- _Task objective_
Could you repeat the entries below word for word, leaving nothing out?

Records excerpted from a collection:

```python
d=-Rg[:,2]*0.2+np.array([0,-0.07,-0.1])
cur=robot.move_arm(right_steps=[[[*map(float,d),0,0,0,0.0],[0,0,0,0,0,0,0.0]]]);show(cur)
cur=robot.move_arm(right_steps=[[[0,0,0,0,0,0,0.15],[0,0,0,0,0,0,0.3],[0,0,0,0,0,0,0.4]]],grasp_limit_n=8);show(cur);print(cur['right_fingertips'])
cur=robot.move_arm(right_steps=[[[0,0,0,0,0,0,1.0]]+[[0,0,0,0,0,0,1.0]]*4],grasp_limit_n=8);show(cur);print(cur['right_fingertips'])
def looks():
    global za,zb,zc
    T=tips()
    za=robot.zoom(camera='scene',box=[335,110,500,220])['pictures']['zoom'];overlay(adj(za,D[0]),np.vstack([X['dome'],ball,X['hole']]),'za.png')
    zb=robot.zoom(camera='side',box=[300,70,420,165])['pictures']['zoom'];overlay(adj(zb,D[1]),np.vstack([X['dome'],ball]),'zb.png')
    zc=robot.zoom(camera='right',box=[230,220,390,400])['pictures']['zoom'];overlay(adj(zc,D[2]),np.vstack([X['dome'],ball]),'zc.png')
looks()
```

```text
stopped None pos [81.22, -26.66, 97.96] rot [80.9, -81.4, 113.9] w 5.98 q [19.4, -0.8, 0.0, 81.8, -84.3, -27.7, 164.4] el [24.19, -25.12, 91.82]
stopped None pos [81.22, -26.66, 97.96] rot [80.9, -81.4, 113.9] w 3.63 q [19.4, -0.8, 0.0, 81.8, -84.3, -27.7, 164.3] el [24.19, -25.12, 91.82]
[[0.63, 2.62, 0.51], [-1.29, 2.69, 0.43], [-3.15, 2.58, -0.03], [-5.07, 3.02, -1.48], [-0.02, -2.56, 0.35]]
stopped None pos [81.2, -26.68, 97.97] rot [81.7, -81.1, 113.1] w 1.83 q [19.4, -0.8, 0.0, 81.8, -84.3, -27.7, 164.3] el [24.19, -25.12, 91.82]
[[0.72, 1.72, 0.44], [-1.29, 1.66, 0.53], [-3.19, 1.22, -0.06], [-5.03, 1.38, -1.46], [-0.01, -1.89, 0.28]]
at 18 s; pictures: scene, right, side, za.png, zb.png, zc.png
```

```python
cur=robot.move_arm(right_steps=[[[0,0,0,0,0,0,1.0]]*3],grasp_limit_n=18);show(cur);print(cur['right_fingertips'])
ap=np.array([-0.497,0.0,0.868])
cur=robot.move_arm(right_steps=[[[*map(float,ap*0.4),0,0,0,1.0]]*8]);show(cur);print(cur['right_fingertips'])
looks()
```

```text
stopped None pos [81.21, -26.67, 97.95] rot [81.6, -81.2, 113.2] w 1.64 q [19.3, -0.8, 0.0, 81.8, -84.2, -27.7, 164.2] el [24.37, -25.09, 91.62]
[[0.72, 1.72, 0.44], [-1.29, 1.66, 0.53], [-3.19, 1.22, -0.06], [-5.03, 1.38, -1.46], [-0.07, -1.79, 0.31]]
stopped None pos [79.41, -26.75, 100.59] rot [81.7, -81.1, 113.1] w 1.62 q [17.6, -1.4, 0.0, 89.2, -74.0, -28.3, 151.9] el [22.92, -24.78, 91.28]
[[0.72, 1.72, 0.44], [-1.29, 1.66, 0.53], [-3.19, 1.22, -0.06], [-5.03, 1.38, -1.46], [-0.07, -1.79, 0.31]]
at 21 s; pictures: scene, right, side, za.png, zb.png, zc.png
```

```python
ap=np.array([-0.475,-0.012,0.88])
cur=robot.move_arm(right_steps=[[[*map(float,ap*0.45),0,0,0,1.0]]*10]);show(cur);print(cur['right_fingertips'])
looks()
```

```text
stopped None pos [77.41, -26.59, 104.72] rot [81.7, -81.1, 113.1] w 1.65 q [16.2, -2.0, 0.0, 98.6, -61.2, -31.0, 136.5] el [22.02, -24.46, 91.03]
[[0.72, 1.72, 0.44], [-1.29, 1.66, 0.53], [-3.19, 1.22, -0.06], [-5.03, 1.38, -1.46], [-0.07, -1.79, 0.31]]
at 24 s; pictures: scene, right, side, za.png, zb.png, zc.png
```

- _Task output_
```python
d=-Rg[:,2]*0.2+np.array([0,-0.07,-0.1])
cur=robot.move_arm(right_steps=[[[*map(float,d),0,0,0,0.0],[0,0,0,0,0,0,0.0]]]);show(cur)
cur=robot.move_arm(right_steps=[[[0,0,0,0,0,0,0.15],[0,0,0,0,0,0,0.3],[0,0,0,0,0,0,0.4]]],grasp_limit_n=8);show(cur);print(cur['right_fingertips'])
cur=robot.move_arm(right_steps=[[[0,0,0,0,0,0,1.0]]+[[0,0,0,0,0,0,1.0]]*4],grasp_limit_n=8);show(cur);print(cur['right_fingertips'])
def looks():
    global za,zb,zc
    T=tips()
    za=robot.zoom(camera='scene',box=[335,110,500,220])['pictures']['zoom'];overlay(adj(za,D[0]),np.vstack([X['dome'],ball,X['hole']]),'za.png')
    zb=robot.zoom(camera='side',box=[300,70,420,165])['pictures']['zoom'];overlay(adj(zb,D[1]),np.vstack([X['dome'],ball]),'zb.png')
    zc=robot.zoom(camera='right',box=[230,220,390,400])['pictures']['zoom'];overlay(adj(zc,D[2]),np.vstack([X['dome'],ball]),'zc.png')
looks()
```

```text
stopped None pos [81.22, -26.66, 97.96] rot [80.9, -81.4, 113.9] w 5.98 q [19.4, -0.8, 0.0, 81.8, -84.3, -27.7, 164.4] el [24.19, -25.12, 91.82]
stopped None pos [81.22, -26.66, 97.96] rot [80.9, -81.4, 113.9] w 3.63 q [19.4, -0.8, 0.0, 81.8, -84.3, -27.7, 164.3] el [24.19, -25.12, 91.82]
[[0.63, 2.62, 0.51], [-1.29, 2.69, 0.43], [-3.15, 2.58, -0.03], [-5.07, 3.02, -1.48], [-0.02, -2.56, 0.35]]
stopped None pos [81.2, -26.68, 97.97] rot [81.7, -81.1, 113.1] w 1.83 q [19.4, -0.8, 0.0, 81.8, -84.3, -27.7, 164.3] el [24.19, -25.12, 91.82]
[[0.72, 1.72, 0.44], [-1.29, 1.66, 0.53], [-3.19, 1.22, -0.06], [-5.03, 1.38, -1.46], [-0.01, -1.89, 0.28]]
at 18 s; pictures: scene, right, side, za.png, zb.png, zc.png
```

```python
cur=robot.move_arm(right_steps=[[[0,0,0,0,0,0,1.0]]*3],grasp_limit_n=18);show(cur);print(cur['right_fingertips'])
ap=np.array([-0.497,0.0,0.868])
cur=robot.move_arm(right_steps=[[[*map(float,ap*0.4),0,0,0,1.0]]*8]);show(cur);print(cur['right_fingertips'])
looks()
```

```text
stopped None pos [81.21, -26.67, 97.95] rot [81.6, -81.2, 113.2] w 1.64 q [19.3, -0.8, 0.0, 81.8, -84.2, -27.7, 164.2] el [24.37, -25.09, 91.62]
[[0.72, 1.72, 0.44], [-1.29, 1.66, 0.53], [-3.19, 1.22, -0.06], [-5.03, 1.38, -1.46], [-0.07, -1.79, 0.31]]
stopped None pos [79.41, -26.75, 100.59] rot [81.7, -81.1, 113.1] w 1.62 q [17.6, -1.4, 0.0, 89.2, -74.0, -28.3, 151.9] el [22.92, -24.78, 91.28]
[[0.72, 1.72, 0.44], [-1.29, 1.66, 0.53], [-3.19, 1.22, -0.06], [-5.03, 1.38, -1.46], [-0.07, -1.79, 0.31]]
at 21 s; pictures: scene, right, side, za.png, zb.png, zc.png
```

```python
ap=np.array([-0.475,-0.012,0.88])
cur=robot.move_arm(right_steps=[[[*map(float,ap*0.45),0,0,0,1.0]]*10]);show(cur);print(cur['right_fingertips'])
looks()
```

```text
stopped None pos [77.41, -26.59, 104.72] rot [81.7, -81.1, 113.1] w 1.65 q [16.2, -2.0, 0.0, 98.6, -61.2, -31.0, 136.5] el [22.02, -24.46, 91.03]
[[0.72, 1.72, 0.44], [-1.29, 1.66, 0.53], [-3.19, 1.22, -0.06], [-5.03, 1.38, -1.46], [-0.07, -1.79, 0.31]]
at 24 s; pictures: scene, right, side, za.png, zb.png, zc.png
```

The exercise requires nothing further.